Почему – объяснить было невозможно. Он действительно был скучным. Это не вызывало сомнений. Он отличался высокомерием, аристократичностью и примерно заботился о соблюдении приличий. Иногда, как сейчас, он настолько возмущал ее, что она подумывала, не швырнуть ли чем-нибудь тяжелым в его голову или не схватить руками его шею и не отпускать, пока он по настоящему не поцелует ее. Но в тот вечер, когда она заставила его рассмеяться, в ее сердце пробудилось пронзительное чувство радости, подобного которому она еще никогда не испытывала.
Как она знала, у него важные дела, хлопоты, огромная ответственность, но он рассмеялся, и эти мелкие морщинки между бровей, отражавшие его заботы, исчезли.

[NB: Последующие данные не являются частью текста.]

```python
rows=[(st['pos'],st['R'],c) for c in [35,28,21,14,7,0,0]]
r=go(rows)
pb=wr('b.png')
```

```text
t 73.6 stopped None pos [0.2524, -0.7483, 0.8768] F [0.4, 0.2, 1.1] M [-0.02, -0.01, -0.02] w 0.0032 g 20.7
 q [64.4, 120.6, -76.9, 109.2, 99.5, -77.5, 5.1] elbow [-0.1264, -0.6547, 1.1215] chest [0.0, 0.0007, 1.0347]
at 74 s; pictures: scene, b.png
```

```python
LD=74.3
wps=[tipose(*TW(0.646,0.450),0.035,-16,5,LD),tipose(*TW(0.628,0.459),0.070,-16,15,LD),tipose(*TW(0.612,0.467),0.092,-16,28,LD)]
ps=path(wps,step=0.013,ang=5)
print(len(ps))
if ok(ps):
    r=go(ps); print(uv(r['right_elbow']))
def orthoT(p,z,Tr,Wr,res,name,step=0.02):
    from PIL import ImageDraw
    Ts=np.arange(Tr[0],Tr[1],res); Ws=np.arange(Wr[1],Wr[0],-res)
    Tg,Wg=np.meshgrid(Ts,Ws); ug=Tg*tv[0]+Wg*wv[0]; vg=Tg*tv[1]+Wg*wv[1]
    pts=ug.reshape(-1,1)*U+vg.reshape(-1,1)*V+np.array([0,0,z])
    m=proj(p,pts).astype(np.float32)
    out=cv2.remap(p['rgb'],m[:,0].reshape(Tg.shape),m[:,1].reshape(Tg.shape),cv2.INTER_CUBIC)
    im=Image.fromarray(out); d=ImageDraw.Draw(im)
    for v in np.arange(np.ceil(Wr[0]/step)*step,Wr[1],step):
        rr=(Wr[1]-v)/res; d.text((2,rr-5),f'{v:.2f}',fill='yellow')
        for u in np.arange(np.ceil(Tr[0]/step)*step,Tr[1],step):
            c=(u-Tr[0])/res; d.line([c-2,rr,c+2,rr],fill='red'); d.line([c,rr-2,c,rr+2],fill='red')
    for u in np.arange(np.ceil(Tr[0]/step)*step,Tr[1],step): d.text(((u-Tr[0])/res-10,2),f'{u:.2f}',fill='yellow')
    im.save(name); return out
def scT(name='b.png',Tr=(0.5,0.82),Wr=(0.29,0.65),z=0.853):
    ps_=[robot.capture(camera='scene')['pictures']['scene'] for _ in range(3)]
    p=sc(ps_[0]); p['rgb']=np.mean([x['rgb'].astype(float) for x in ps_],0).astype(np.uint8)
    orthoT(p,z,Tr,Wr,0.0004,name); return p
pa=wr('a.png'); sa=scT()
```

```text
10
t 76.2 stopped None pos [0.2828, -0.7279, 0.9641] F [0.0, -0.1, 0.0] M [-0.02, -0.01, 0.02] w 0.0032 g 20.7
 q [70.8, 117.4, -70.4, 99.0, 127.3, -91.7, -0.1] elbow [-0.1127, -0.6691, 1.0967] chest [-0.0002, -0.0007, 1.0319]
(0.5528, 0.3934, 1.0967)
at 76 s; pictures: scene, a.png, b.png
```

А что она получила за то, что развеяла его беспокойство? Один короткий поцелуй, оставлявший лишь желание получить больше. Затем, как будто этого было недостаточно, этот неблагодарный человек унизил ее. Назвал кокеткой и соблазнительницей.
Кем она в некотором смысле и была. Но в действительности, думала она с вполне понятным возмущением, едва ли она виновата в том, что он оказался единственным мужчиной на свете, который не признавал ни флирт, ни кокетства.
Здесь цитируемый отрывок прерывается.